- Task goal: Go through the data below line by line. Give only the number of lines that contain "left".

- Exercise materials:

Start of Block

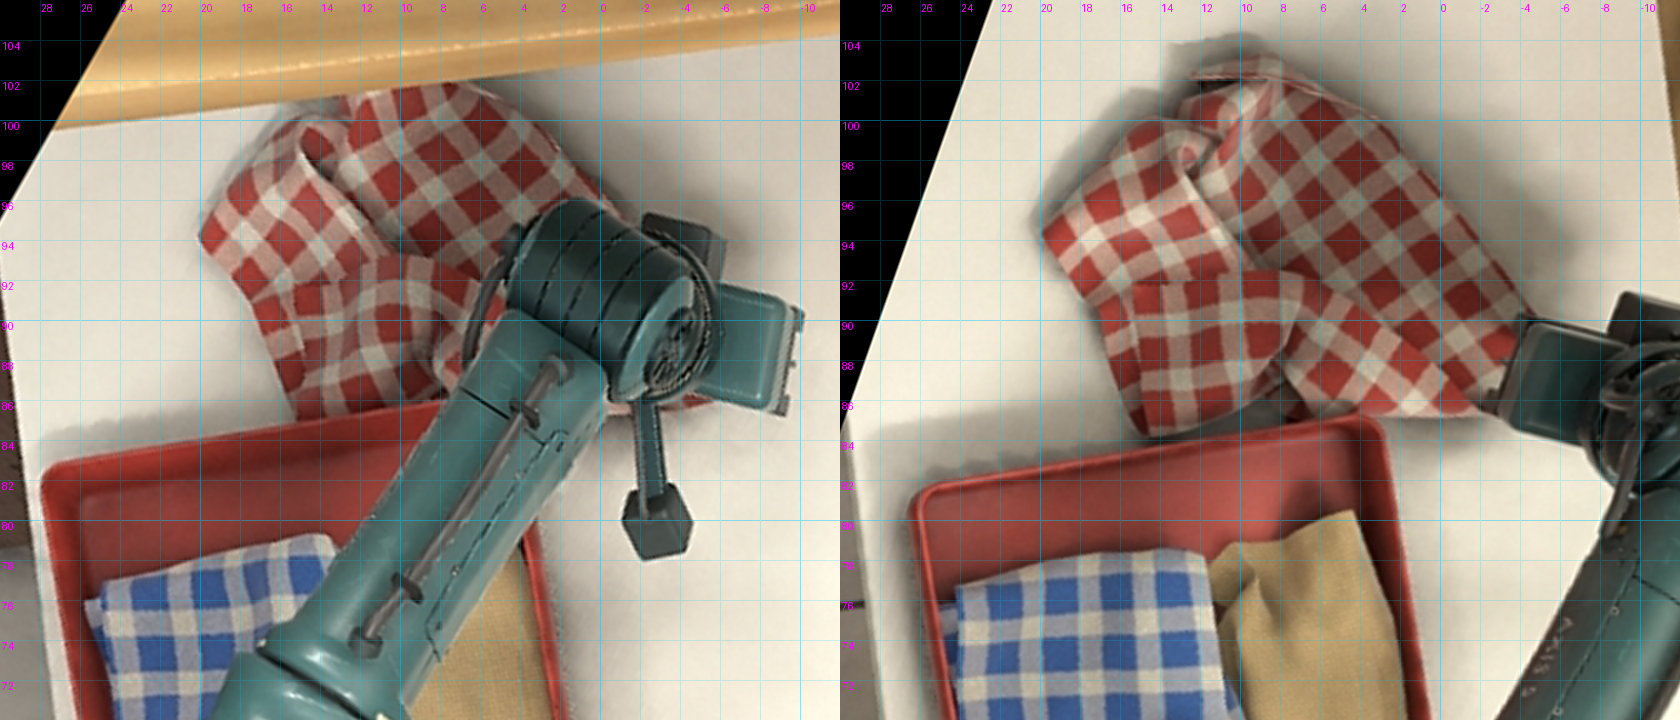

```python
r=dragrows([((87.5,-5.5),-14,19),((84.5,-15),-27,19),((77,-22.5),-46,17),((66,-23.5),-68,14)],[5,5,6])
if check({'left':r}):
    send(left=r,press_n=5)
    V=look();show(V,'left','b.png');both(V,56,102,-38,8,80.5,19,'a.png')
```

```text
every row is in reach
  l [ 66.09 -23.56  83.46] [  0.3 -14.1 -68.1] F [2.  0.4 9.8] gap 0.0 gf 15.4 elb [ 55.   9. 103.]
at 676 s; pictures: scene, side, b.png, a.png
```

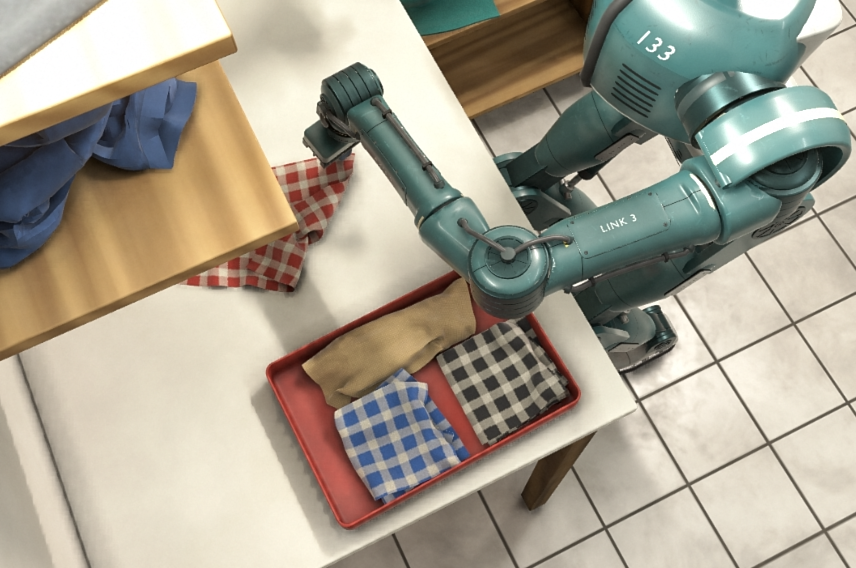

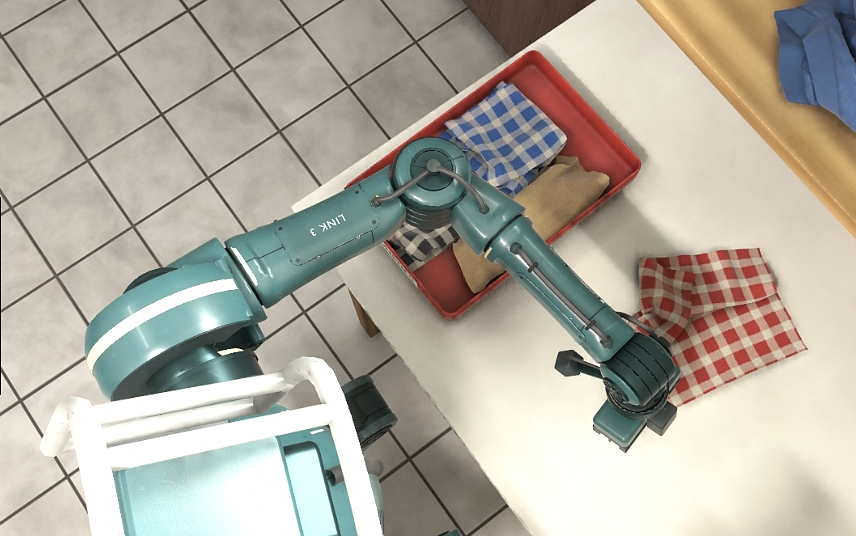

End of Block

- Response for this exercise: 3